WhatsApp nadużywa mikrofonu? Jest wyjaśnienie
WhatsApp nie używa mikrofonu w tle bez przerwy, jak może wynikać z danych w centrum bezpieczeństwa aplikacji w Androidzie. Google przyznał, że zgłoszenia w Privacy Dashboard dotyczące WhatsAppa z ostatnich tygodni to po prostu błąd, który można w prosty sposób rozwiązać.
21.06.2023 | aktual.: 21.06.2023 22:17
Na problem rzekomego nadużywania mikrofonu przez WhatsAppa zwrócił uwagę serwis 9to5Google. Wątek ma swój początek ponad miesiąc temu, kiedy na Twitterze pojawiło się zgłoszenie, z którego wynikało, że WhatsApp żąda nieustannie dostępu do mikrofonu w urządzenia. W dużym uproszczeniu można by wówczas wysnuć błędny wniosek, że aplikacja z jakichś przyczyn "podsłuchuje" użytkownika, który w danej chwili nie nagrywa żadnych wiadomości ani nie prowadzi rozmowy głosowej przez komunikator.
Sprawa szybko nabrała tempa i została wyjaśniona u samego źródła. Jak podaje 9to5Google, Google finalnie potwierdził, że zgłoszenia były wynikiem błędu w kodzie, a WhatsApp nie nadużywa dostępu do mikrofonu.
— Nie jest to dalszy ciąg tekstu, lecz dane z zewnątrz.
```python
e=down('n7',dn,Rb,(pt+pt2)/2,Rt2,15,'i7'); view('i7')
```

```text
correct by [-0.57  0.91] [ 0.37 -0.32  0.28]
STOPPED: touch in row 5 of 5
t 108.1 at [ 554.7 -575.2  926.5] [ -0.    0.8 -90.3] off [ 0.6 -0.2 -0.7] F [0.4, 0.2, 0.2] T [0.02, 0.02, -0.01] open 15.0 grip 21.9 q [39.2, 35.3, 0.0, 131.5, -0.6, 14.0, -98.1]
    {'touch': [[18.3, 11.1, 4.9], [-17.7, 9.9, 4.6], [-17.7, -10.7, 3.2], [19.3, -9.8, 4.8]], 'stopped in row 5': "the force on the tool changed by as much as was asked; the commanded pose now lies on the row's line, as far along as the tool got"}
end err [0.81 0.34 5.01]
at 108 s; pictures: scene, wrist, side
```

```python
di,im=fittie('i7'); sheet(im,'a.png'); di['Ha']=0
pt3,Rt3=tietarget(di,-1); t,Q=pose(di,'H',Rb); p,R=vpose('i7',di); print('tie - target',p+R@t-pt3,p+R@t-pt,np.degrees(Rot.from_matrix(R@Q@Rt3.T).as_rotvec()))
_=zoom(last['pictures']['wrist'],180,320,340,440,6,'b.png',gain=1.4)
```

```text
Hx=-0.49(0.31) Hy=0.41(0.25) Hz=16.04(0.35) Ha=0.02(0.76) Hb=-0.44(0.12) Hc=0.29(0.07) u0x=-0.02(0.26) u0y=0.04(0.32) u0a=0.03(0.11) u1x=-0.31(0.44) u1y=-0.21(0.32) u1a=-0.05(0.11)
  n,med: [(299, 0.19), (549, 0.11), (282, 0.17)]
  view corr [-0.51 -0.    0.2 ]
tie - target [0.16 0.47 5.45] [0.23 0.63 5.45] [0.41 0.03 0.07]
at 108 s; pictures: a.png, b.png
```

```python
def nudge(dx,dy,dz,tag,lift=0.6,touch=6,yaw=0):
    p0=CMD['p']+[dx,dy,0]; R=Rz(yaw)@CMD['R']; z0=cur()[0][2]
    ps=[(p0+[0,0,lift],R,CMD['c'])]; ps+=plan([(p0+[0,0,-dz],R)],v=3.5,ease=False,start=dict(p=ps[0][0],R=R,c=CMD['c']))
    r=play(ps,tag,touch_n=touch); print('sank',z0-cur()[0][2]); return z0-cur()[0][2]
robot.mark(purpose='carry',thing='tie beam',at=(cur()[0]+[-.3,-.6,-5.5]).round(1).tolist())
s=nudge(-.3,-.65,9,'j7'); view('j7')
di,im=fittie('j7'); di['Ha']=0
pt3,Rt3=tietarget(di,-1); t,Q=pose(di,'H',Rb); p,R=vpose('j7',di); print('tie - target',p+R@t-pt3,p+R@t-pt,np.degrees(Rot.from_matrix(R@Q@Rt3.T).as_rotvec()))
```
Co więcej, użytkownicy, którzy zostali dotknięci tym problemem (a warto zaznaczyć, że błąd nie występował u każdego), mogą po prostu zaktualizować WhatsAppa do najnowszej wersji, aby pozbyć się usterki i nieprawidłowych zgłoszeń do Privacy Dashboard.
Trzeba podkreślić, że rozwiązanie problemu zostało wypracowane dzięki współpracy zespołu WhatsAppa i Google'a. Przy okazji twórcy Androida przepraszają użytkowników, którzy mogli wystraszyć się komunikatów widocznych w systemie, ale te były po prostu nieprawdziwe. Wszystko wskazuje na to, że WhatsApp po aktualizacji do najnowszej wersji działa już w pełni poprawnie, a Android właściwie interpretuje momenty, w których aplikacja faktycznie żąda dostępu do mikrofonu.